As voters in the United States get set to go to the polls tomorrow to elect their 45th President, reports have emerged linking both main candidates, Donald Trump and Hillary Clinton, to a Macau casino owner currently under indictment in New York for allegedly attempting to bribe an official at the United Nations.

According to a report from The Wall Street Journal newspaper, Chinese business mogul Ng Lap Seng joined with Trump and other investors in a 2001 bid for one of three Macau casino licenses then being made available.

The newspaper reported that the projected deal would have seen the Republican candidate’s Trump Hotels And Casino Resorts Holdings operate a casino out of Ng’s existing Fortuna Casino And Hotel property on behalf of a Macau firm named Baia Da Nossa Senhora Entertainment Company, whose shareholders included several other local billionaires and their associates.

The Wall Street Journal reported that the consortium had committed to investing about $1.4 billion as part of the project although Ng eventually failed to gain one of the new licenses with the rainbow-colored Fortuna Casino And Hotel, which is especially popular with members of the Chinese military, currently operating under a legacy deal arrangement.

The newspaper asserted that Trump’s other partners in the proposed deal included Joseph Lau, the Hong Kong property developer who has been on the run since 2014 after being convicted in absentia of corruption in Macau and sentenced to more than five years in prison.
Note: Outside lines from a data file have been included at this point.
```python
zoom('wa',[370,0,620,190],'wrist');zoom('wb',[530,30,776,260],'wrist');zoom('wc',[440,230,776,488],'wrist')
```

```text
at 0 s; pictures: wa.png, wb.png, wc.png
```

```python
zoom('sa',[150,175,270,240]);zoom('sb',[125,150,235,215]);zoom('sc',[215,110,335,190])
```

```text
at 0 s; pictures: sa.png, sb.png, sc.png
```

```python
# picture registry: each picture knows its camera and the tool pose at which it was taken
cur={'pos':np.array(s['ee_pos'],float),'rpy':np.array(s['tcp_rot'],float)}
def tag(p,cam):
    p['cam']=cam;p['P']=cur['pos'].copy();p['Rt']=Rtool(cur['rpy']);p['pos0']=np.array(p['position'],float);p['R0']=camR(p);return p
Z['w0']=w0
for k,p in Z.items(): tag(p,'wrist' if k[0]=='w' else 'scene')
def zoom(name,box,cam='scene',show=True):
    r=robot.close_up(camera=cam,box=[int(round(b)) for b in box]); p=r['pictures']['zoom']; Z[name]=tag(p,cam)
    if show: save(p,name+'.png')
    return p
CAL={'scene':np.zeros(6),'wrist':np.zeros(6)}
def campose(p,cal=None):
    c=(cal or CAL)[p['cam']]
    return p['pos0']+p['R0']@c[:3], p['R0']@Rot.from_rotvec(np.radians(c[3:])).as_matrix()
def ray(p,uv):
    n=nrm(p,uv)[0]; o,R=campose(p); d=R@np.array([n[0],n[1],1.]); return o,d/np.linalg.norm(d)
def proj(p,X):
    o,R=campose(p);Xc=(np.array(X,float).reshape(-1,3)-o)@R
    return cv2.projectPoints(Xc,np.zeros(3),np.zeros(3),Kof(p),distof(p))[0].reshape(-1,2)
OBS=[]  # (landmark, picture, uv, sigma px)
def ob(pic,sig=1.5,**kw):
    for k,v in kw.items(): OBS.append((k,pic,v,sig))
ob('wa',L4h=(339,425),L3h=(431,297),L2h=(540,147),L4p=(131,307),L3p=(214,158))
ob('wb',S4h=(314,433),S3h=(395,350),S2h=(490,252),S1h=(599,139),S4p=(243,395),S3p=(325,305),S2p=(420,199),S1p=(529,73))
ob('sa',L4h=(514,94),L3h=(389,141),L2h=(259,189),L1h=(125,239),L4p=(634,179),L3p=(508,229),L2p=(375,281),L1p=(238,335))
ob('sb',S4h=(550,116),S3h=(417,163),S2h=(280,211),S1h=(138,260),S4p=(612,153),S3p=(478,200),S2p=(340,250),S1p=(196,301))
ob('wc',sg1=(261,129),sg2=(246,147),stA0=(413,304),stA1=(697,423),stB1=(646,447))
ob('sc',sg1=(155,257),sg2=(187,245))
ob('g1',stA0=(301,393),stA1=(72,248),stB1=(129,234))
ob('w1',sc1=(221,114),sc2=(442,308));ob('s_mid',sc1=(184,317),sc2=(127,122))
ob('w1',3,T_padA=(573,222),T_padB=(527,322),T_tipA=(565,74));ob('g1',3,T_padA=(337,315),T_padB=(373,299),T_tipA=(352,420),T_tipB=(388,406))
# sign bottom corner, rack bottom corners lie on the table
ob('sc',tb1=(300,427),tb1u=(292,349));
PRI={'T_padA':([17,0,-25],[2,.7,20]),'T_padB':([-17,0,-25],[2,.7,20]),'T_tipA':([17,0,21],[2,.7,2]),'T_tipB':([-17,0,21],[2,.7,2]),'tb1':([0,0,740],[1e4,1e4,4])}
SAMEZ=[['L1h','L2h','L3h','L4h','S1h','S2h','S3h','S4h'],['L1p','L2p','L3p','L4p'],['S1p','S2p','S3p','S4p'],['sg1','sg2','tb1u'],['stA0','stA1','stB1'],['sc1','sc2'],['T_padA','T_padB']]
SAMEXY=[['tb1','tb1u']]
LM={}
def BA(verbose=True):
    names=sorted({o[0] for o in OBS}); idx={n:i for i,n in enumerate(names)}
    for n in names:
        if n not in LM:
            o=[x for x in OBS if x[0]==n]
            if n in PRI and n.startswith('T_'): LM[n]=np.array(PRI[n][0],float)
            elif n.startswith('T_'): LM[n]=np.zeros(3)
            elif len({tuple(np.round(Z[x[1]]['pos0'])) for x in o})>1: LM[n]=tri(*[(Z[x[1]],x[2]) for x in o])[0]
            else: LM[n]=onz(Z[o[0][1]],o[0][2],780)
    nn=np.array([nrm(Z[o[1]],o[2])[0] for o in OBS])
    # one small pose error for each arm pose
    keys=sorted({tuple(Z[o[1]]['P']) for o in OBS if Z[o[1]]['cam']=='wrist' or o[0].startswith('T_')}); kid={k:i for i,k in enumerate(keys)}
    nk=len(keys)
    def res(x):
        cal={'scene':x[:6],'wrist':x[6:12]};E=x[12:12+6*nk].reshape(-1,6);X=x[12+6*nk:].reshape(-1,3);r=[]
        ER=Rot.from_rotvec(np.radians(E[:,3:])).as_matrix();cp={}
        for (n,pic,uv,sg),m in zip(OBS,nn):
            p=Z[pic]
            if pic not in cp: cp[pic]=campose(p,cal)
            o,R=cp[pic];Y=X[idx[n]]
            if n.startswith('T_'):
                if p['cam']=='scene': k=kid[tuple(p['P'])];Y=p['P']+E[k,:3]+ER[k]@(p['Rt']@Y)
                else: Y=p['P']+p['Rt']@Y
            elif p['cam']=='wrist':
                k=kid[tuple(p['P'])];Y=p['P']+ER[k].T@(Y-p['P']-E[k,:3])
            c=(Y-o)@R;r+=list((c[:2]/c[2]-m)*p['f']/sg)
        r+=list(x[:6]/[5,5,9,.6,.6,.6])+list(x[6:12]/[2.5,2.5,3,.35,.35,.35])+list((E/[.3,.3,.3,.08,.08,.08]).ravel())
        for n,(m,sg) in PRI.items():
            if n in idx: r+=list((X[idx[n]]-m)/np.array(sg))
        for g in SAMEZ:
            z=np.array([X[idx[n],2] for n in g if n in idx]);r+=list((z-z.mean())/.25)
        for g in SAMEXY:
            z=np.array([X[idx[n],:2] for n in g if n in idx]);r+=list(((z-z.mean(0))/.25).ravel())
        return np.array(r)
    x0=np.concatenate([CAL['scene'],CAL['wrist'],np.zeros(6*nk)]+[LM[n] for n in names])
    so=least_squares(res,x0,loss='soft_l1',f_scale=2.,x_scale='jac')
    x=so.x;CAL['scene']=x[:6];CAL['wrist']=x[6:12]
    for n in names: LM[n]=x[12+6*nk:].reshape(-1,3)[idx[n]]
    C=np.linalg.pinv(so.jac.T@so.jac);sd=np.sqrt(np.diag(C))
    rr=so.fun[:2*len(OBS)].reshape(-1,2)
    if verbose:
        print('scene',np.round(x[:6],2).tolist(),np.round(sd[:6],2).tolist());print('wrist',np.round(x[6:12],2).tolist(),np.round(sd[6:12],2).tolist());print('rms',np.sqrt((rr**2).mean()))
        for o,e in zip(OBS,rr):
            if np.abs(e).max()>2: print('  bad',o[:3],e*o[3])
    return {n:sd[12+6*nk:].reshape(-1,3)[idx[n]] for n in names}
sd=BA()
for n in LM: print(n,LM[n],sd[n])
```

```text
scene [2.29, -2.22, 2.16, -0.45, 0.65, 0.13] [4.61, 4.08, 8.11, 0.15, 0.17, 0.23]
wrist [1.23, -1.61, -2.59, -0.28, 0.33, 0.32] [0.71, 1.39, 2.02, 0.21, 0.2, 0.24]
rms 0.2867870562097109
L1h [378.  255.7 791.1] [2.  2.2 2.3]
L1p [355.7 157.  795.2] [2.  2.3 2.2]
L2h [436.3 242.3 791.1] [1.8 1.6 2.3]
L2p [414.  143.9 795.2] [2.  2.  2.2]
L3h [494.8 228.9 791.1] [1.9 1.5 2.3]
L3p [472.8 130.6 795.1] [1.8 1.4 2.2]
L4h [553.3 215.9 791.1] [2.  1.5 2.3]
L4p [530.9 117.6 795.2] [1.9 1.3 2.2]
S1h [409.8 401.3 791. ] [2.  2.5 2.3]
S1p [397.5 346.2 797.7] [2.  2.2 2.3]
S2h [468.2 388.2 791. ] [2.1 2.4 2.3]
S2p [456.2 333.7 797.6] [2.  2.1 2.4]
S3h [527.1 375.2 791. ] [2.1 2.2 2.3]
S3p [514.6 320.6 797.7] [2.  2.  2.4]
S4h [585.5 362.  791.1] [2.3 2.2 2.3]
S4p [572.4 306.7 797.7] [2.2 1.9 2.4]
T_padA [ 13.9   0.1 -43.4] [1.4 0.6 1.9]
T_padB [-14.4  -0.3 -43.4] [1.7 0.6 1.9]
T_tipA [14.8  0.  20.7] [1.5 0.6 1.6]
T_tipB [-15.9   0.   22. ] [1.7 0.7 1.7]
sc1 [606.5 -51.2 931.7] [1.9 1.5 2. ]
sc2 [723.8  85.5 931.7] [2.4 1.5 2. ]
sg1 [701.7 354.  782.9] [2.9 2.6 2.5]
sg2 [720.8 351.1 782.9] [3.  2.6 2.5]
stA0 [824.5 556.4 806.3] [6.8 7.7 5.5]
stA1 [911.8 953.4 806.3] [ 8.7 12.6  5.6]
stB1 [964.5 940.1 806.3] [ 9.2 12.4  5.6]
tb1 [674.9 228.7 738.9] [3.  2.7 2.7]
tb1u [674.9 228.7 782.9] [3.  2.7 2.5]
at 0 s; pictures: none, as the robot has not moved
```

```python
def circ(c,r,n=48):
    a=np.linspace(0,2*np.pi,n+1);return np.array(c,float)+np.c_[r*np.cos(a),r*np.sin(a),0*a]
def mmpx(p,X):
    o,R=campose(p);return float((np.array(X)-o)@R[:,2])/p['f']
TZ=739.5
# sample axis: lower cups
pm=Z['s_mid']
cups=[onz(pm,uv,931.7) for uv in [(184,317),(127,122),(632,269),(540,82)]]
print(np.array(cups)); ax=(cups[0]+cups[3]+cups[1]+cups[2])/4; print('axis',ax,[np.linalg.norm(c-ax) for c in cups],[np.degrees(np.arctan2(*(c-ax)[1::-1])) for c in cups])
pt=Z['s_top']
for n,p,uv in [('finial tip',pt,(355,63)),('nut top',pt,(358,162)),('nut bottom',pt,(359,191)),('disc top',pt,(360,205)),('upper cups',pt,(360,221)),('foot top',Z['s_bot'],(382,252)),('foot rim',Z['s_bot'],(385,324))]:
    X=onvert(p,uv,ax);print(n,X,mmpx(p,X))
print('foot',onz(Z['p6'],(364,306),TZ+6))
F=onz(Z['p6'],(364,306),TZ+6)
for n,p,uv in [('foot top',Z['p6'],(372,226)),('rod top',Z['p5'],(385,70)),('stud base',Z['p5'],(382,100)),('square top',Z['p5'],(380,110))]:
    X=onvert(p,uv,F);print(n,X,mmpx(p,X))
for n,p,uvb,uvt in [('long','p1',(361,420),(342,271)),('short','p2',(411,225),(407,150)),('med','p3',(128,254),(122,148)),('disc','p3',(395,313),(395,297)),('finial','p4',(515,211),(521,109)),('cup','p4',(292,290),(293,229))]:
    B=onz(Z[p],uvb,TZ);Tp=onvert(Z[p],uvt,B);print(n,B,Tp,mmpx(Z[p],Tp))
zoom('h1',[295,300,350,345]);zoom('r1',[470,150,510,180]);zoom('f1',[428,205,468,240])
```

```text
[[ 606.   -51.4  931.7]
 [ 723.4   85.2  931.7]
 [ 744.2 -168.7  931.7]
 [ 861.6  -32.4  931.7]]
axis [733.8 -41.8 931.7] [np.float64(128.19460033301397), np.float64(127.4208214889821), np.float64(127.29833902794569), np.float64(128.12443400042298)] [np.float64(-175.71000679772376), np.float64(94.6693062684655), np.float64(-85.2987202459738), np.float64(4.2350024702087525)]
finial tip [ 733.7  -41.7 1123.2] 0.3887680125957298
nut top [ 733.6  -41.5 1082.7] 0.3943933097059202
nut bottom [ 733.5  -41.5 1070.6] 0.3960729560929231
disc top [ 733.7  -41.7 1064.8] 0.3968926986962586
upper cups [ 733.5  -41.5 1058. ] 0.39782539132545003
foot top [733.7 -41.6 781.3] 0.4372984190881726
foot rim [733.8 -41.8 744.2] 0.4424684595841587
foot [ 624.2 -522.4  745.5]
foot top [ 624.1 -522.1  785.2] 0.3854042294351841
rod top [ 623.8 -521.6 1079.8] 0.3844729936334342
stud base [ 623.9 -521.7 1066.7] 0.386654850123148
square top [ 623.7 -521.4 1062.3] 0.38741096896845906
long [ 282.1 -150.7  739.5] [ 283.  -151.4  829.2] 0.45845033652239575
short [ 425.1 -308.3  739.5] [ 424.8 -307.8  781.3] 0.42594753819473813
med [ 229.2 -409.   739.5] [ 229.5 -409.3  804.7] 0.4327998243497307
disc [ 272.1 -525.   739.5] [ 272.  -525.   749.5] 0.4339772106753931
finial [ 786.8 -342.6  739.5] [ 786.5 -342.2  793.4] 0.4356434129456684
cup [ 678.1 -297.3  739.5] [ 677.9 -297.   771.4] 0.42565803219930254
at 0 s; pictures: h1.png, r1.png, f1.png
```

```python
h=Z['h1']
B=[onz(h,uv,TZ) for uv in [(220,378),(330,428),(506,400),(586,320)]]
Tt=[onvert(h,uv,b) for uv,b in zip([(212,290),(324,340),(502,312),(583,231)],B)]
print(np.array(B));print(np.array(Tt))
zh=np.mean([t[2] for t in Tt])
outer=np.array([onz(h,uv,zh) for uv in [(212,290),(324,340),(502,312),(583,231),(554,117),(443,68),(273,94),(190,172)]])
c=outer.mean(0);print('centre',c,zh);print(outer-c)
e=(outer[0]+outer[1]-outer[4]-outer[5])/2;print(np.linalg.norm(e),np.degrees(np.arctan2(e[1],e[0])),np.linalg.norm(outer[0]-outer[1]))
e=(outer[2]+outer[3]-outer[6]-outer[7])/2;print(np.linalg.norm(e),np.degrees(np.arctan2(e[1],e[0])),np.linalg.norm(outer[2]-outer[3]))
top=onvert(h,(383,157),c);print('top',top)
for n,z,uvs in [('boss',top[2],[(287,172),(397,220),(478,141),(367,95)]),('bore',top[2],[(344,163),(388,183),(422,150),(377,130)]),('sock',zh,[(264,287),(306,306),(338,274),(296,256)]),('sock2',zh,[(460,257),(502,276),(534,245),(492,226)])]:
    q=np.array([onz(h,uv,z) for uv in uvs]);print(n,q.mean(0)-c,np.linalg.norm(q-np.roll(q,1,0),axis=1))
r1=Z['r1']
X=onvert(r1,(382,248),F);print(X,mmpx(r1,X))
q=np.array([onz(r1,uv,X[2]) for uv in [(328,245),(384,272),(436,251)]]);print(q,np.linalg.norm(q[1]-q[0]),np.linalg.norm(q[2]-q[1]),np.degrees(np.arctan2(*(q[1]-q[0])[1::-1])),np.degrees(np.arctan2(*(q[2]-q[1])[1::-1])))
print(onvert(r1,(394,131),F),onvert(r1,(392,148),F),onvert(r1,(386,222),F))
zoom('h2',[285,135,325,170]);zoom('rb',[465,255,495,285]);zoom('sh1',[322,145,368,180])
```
Lau also made news last year after paying a world-record $48 million in Geneva for a 12.03-carat blue diamond that he subsequently renamed after his young daughter, Josephine.

In the end, the consortium finished in the bottom half of the pack of 18 bidders based on criteria including experience, pledged investment levels and the ability to create jobs although Hope Hicks, a spokesperson for Trump, told The Wall Street Journal that the New York-born billionaire had not been “seriously considering” the deal.

Sixty-eight-year-old Ng is currently under house arrest in New York on a $50 million bond after being charged by federal authorities in September of 2015 with bribing a now-deceased United Nations diplomat. The Chinese national has entered a plea of not guilty and told the South China Morning Post newspaper that the charges against him are politically motivated.

For Clinton, the relationship with Ng reportedly goes back to the 1990s when Congressional reports emerged detailing his alleged role in a scheme that had illegally funnelled foreign money to the Democratic National Committee for President Bill Clinton’s re-election campaign. Although the Macau-based billionaire was never charged in the matter, The Wall Street Journal reported that lawmakers identified purported ties with local criminal gangs while asking in 1998 how a man with peasant roots in southern China “had been selected to act as a front for municipal and provincial authorities in the People’s Republic Of China”.

The newspaper reported that Ng had allegedly donated cash to the Democratic National Committee via friend Charlie Trie and was subsequently invited to exclusive events such as a 1994 presidential gala in Washington, DC, where he had his photograph taken with President Clinton and then-First Lady Hillary Clinton.

“Intriguingly, Ng, who had no ties to the President except through Trie, also visited the White House ten times between June of 1994 and October of 1996,” read a report from the United States Senate.

The Clintons were never implicated in the scandal but Trie ended up pleading guilty to campaign-finance violations while administration officials faced accusations from Republican members of Congress that they had been too loose with their donation protocols.